クジラ問題

先日、英語のトレーニングに英語のテレビドラマをDVDで見ているという話をしたが、初対面の外国人との話のきっかけ用の話題を持っていると便利である。
その人のパーソナリティーにもよるが、ジョークやユーモアのあるものだと、相手との緊張感をお互いに減らすことができるからだ。

私の場合には、以下のような話題を使っている(これはlong version)。
Noriko:...Both of my parents are biologists.
Dr. X: Oh, what do they do?
Noriko: Well, my father is working on whales.
Dr. X: A whale?
Noriko: Yeah, that huge sea mammal. He studies something like ecology of whales.
Dr. X: Oh, I see.
Noriko: And my mother is a researcher of yeast.
Dr. X: Yeast cells?
Noriko: Yes, she is a morphologist, one of the Japanese pioneers of electron microscopy.
Dr. X: Ahah.
Noriko: And that's why I am working on eukaryotes in the middle, say, dealing with mice and rats!
Dr. X: Ha-ha!

ただし、この話題はここまでにとどめることにしている。
鯨に関する意見や感情は、多くの西洋人とは異なるからだ。

たぶん私の世代くらいまでは学校給食で「鯨の竜田揚げ」などを食べた経験があるだろう。
私はあまり美味しいとは思わなかったが、仙台では冷凍ではない鯨の刺身を食べさせる店があり、これは本当に美味しい。
やはり海にはいても哺乳類なので、赤味と肉の中間のような味というおうか、馬刺しに近いと思って頂けばよいだろう。
だが、「鯨はとっても美味しいですよ」とは、アングロサクソン系の人達に対してはなかなか言い出せない。
そんなことをしたら眉を吊り上げられてしまうかもしれないからだ。

キリスト教では人間に与えられた動物(家畜)とそうでないものが明確に区別されており、牛でも豚でも鶏でも、どんなに殺しても構わないのだが、家畜以外は「殺すなんて非人道的」という対象になる。
イギリス貴族の狐狩りはまた別なのだろうし、最近でこそ「フォアグラを作るのにガチョウの胃袋に餌を詰め込むのは酷い!」という批判が起きているが、フランス人は絶対にやめないだろう。
だから、要は文化の違いなのだが、これがなかなか・・・
とくにアメリカは捕鯨をジャパン・バッシングの格好の対象にしており(もうすぐ牛肉輸入問題も同じようなことになるのかも)、「鯨やイルカはとても頭がいい高等哺乳類。それを殺すなんてかわいそう」というキャンペーンを張ってきた。
かつて下田に黒船が寄航し、鎖国を解くように迫ったのは、脂を燃料などにするために捕鯨をしていたから、給油の基地が必要だったためなのに、そういう歴史は一切お構いなし。
エスキモーがアザラシを食べるために捕獲するのは認められるというのに。

私も、韓国では「犬肉」が滋養強壮に良いとみなされているとしても、あまり自分では食べたいとは思わない(あ、また苦手なものが見つかりましたね・・・汗)。
でも、それを食べるのは韓国の人の勝手であると思う。

ただ、犬と違うのは、鯨の場合、日本近海だけではなく、南氷洋まで出かけていくので、国際的な会議でどのくらい採ってもよいかが決められる。
今年は6月から韓国の蔚山(ウルサン)で国際捕鯨会議が開かれていたのだが、その内容は日本ではあまり報道されていない。

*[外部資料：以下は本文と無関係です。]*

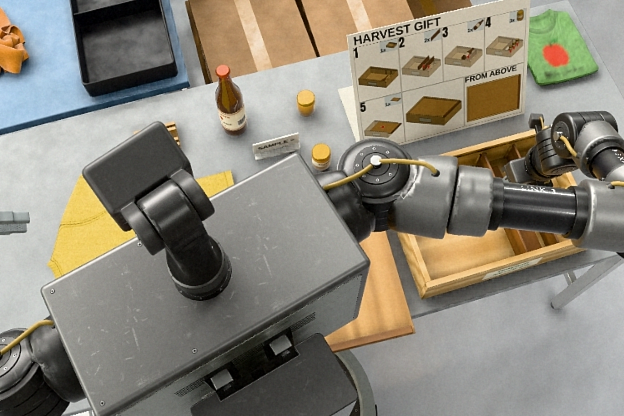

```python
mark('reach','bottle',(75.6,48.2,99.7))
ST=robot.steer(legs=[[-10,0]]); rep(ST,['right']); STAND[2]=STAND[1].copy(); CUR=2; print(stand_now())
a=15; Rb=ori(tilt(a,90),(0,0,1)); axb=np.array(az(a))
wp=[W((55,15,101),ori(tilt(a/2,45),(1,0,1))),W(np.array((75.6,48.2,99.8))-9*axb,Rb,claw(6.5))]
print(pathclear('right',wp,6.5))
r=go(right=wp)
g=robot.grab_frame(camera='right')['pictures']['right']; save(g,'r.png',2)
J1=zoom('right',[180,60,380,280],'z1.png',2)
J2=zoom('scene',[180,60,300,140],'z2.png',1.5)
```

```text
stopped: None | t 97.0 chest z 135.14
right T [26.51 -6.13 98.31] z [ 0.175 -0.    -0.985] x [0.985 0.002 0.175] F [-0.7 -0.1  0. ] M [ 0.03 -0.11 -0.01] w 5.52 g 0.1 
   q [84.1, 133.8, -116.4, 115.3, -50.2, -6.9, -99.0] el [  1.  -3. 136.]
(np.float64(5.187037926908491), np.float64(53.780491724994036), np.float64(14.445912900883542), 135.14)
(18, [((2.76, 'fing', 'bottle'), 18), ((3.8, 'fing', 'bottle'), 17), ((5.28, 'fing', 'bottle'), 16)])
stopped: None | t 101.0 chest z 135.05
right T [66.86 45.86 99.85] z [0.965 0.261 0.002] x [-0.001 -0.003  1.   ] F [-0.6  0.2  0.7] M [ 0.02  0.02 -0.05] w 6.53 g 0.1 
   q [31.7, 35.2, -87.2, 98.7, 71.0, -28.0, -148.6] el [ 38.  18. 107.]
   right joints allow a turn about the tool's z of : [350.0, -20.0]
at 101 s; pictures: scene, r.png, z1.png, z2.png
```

かろうじて鯨ポータルサイトというところからリンクしている下記のレポートに乗っているくらいだ。
http://blog.e-kujira.or.jp/
(CNNには載ったという話を聞いたが、今アクセスしてみたが記事は見つからなかった)

日本はこの会議において、簡単に言えば、この10数年で過去の乱獲時代から回復して、鯨の頭数はかなり増えたので、食物連鎖の上位に立つ鯨を適切に間引くことは、他の海産資源の有効利用のためにもリーズナブルだ、ということを主張し、これまでの保護案撤廃を求めた。
これは否決されたのだが、今回は25対30、棄権2と大健闘であった。
(でも負けは負け)

今後日本の捕鯨はどのようになっていくのだろうか。
私にとっては美味しい鯨が食べられなくなってしまうのは非常に悲しいが、若い世代の人達は鯨といえば「ホエールウォッチング」と思っていて、食べるなんて知らない人も多いかもしれない。
伝承する人、守る人がいなければ文化は廃れていくだろう。



明日は朝から東京で会議なのでブログはお休み。